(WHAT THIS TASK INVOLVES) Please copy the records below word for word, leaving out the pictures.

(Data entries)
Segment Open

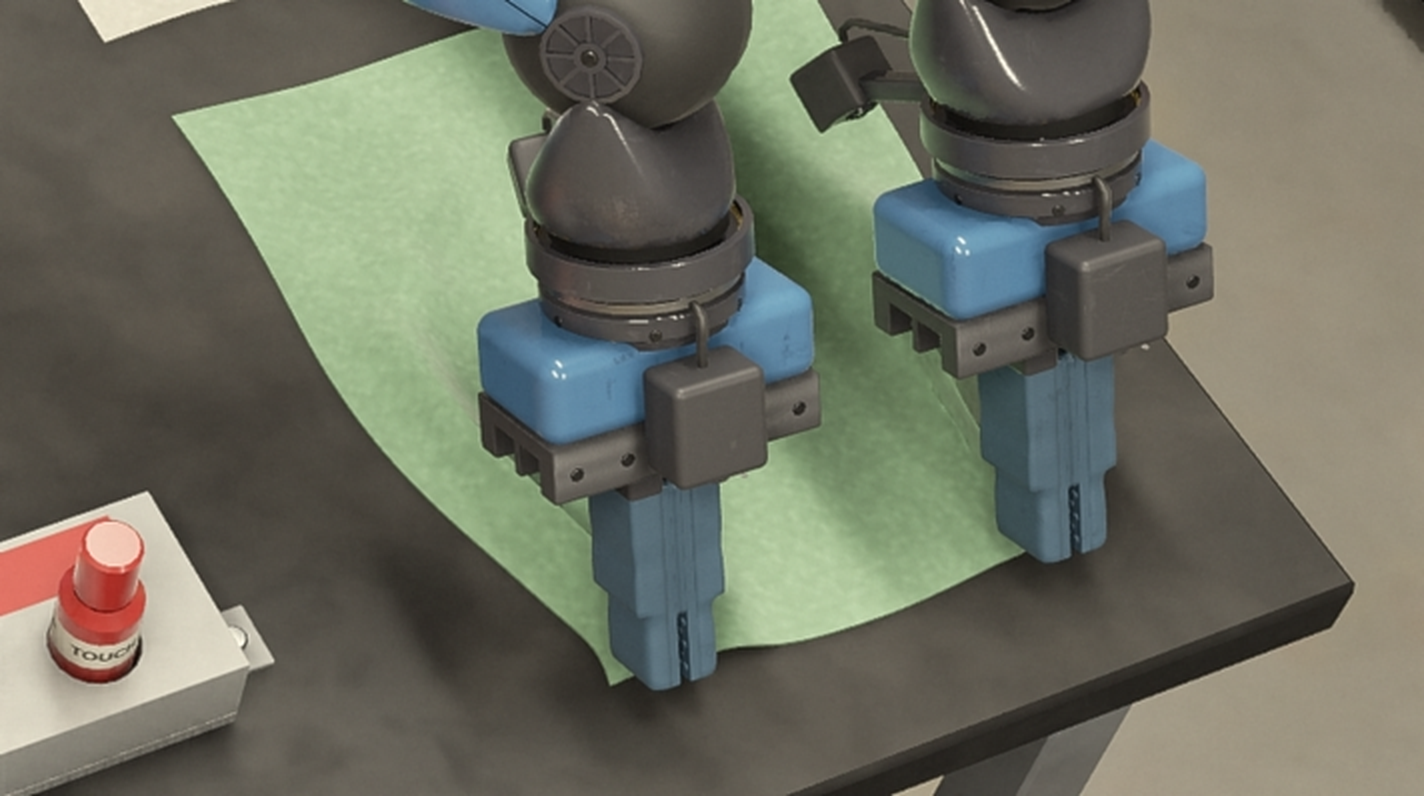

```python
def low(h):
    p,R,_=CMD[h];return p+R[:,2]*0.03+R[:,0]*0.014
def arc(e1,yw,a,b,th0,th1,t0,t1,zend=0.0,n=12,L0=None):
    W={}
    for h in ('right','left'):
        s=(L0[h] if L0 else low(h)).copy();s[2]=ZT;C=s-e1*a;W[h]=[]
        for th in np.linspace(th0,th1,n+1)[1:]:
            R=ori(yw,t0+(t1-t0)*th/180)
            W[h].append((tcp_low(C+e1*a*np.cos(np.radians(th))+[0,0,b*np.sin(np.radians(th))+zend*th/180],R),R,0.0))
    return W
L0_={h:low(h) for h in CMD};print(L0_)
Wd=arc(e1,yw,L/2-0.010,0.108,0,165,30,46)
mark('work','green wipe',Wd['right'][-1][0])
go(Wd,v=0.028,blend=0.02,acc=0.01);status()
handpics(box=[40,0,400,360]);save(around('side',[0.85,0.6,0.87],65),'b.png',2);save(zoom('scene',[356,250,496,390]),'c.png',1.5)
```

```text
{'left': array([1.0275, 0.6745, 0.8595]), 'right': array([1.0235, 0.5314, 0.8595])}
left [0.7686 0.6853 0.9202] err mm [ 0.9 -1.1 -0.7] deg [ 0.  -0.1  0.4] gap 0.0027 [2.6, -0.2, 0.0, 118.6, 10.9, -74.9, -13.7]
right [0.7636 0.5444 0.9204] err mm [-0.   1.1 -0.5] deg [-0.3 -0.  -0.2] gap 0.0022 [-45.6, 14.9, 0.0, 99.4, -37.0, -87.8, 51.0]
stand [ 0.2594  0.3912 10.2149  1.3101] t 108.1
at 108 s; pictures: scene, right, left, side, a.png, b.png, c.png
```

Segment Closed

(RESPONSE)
```python
def low(h):
    p,R,_=CMD[h];return p+R[:,2]*0.03+R[:,0]*0.014
def arc(e1,yw,a,b,th0,th1,t0,t1,zend=0.0,n=12,L0=None):
    W={}
    for h in ('right','left'):
        s=(L0[h] if L0 else low(h)).copy();s[2]=ZT;C=s-e1*a;W[h]=[]
        for th in np.linspace(th0,th1,n+1)[1:]:
            R=ori(yw,t0+(t1-t0)*th/180)
            W[h].append((tcp_low(C+e1*a*np.cos(np.radians(th))+[0,0,b*np.sin(np.radians(th))+zend*th/180],R),R,0.0))
    return W
L0_={h:low(h) for h in CMD};print(L0_)
Wd=arc(e1,yw,L/2-0.010,0.108,0,165,30,46)
mark('work','green wipe',Wd['right'][-1][0])
go(Wd,v=0.028,blend=0.02,acc=0.01);status()
handpics(box=[40,0,400,360]);save(around('side',[0.85,0.6,0.87],65),'b.png',2);save(zoom('scene',[356,250,496,390]),'c.png',1.5)
```

```text
{'left': array([1.0275, 0.6745, 0.8595]), 'right': array([1.0235, 0.5314, 0.8595])}
left [0.7686 0.6853 0.9202] err mm [ 0.9 -1.1 -0.7] deg [ 0.  -0.1  0.4] gap 0.0027 [2.6, -0.2, 0.0, 118.6, 10.9, -74.9, -13.7]
right [0.7636 0.5444 0.9204] err mm [-0.   1.1 -0.5] deg [-0.3 -0.  -0.2] gap 0.0022 [-45.6, 14.9, 0.0, 99.4, -37.0, -87.8, 51.0]
stand [ 0.2594  0.3912 10.2149  1.3101] t 108.1
at 108 s; pictures: scene, right, left, side, a.png, b.png, c.png
```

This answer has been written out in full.